Süddeutsche Zeitung

Sterbezeitpunkt:Wann ist ein Mensch tot?

Mehr kulturelle Gepflogenheit als wissenschaftliches Vorgehen: In den USA stellen viele Ärzte schon den Todesschein aus, wenn das Herz nur wenige Minuten stillsteht. In Italien warten Mediziner 20 Minuten, in Deutschland gibt es gar keine einheitlichen Regeln. Wissenschaftlern bereiten diese absurden Unterschiede bei der Todesfeststellung Sorgen.

Von Christina Berndt

Wann ist ein Mensch tot? Wenn sein Herz nicht mehr schlägt? Wenn sein Herz seit fünf Minuten nicht mehr schlägt? Oder sollten Ärzte lieber 20 Minuten warten, bevor sie einen Totenschein ausstellen? In den verschiedenen Ländern des Erdballs werde bei der Todesfeststellung absurd unterschiedlich vorgegangen, monierten Mediziner nun auf der Jahrestagung der Europäischen Gesellschaft für Anästhesiologie, die derzeit in Barcelona stattfindet.

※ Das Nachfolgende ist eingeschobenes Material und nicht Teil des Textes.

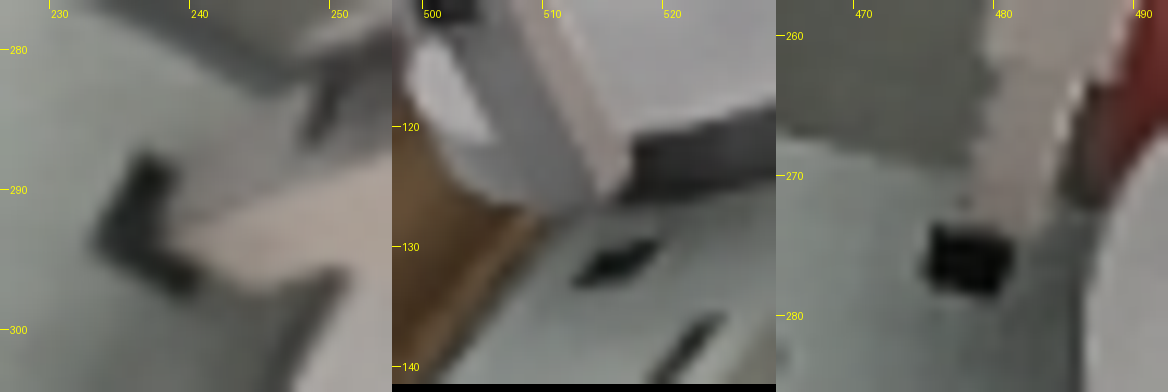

Die Ärzte forderten eine internationale Vereinheitlichung der Standards, wann und wie ein Mensch für tot erklärt werde. Die Kriterien für die Todesfeststellung müssten anhand wissenschaftlicher Fakten verbessert werden und dürften nicht das Ergebnis unterschiedlicher kultureller Herangehensweisen sein, forderten die Mediziner. Es könne nicht richtig sein, dass international so unterschiedliche Kriterien gelten.

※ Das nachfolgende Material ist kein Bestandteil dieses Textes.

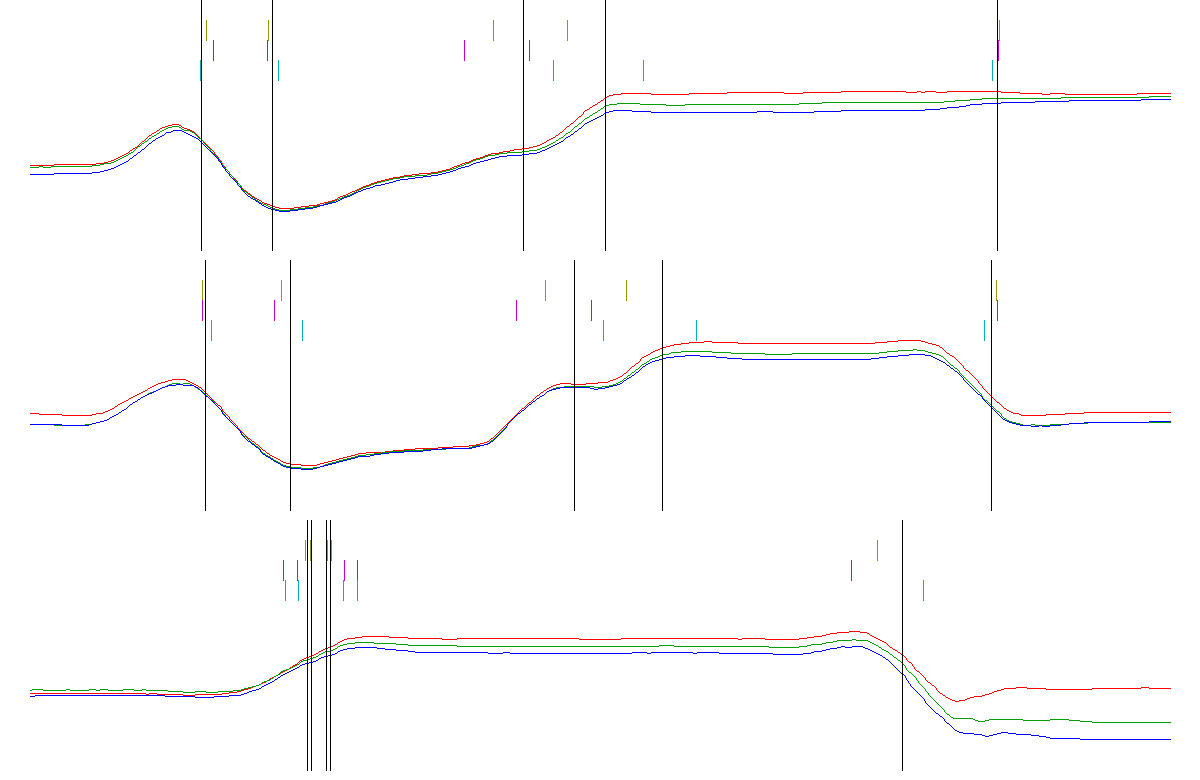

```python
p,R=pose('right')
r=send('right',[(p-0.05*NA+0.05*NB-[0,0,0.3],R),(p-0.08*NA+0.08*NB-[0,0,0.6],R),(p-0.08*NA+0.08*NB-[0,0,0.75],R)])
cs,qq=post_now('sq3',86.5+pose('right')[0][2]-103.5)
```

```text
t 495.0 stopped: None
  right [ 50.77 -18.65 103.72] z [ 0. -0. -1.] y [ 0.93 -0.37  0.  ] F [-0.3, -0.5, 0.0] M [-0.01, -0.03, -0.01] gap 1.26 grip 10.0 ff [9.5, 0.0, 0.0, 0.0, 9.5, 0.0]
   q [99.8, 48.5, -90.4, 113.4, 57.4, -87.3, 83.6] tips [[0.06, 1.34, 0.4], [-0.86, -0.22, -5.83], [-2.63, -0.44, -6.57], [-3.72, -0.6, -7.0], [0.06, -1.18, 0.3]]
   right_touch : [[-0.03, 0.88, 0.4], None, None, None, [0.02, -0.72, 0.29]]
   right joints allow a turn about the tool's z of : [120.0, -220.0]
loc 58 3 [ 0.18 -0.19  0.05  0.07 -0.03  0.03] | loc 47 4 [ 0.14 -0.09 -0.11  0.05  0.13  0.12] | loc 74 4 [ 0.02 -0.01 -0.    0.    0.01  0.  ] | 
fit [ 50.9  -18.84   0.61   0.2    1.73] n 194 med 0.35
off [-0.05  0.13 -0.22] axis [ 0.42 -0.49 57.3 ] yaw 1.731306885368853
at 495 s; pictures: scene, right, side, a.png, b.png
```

Auch müsste durch striktere Richtlinien für die Todesfeststellung verhindert werden, dass Menschen für tot erklärt werden, die es gar nicht sind. Dies komme zwar selten, aber doch immer wieder einmal vor, sagte Alex Manara vom Frenchay Hospital in Bristol. Er hat die Fachliteratur nach solchen furchtbaren Fehleinschätzungen durchforstet und dabei immerhin 30 ausführlich beschriebene Fälle gefunden. Die Zahl der nicht publizierten Fälle dieser Art werde diese Zahl aber vermutlich um ein Vielfaches übersteigen, so Manara.

Gerade moderne Techniken machten zunehmend deutlich, dass die klare Linie zwischen Leben und Tod verwische, stellten die Ärzte fest. Deshalb müssten moderne Techniken stärker einbezogen werden, wenn es um so wichtige Entscheidungen gehe wie die Fortbehandlung eines Menschen.

Die Mediziner führten die Hirnstrommessung oder auch die Positronenemissionstomographie (PET) an, mit deren Hilfe Stoffwechselprozesse im Körper sichtbar gemacht werden können. Auch die Weltgesundheitsorganisation WHO hat das Thema bereits für sich entdeckt. Sie will helfen, eine weltweit gültige Regelung zu erarbeiten; diese soll letztlich auch beinhalten, wie viele Minuten lang Ärzte einen Patienten beobachten müssen, bevor sie ihn für tot erklären.

In der großen Mehrzahl aller Fälle in Krankenhäusern schauen Ärzte bisher nur auf Herz und Lunge eines Patienten und prüfen, ob er ansprechbar ist. Wenn das Herz nicht mehr schlägt, die Lungen nicht mehr atmen und der Patient auch nicht mehr auf Reize von außen reagiert, stellen sie seinen Tod fest.

Zuvor aber sollten sie mindestens fünf Minuten warten, ob sich Herz oder Lunge nicht doch spontan wieder erholten, fordert Manara. So lautet auch in Großbritannien und Kanada die offizielle Empfehlung. In den USA und Australien würden Mediziner in vielen Kliniken aber schon nach zwei Minuten zum Totenschein greifen; und in Italien lautet die Empfehlung an Ärzte, 20 Minuten verstreichen zu lassen, bevor sie einem Patienten das Leben absprechen.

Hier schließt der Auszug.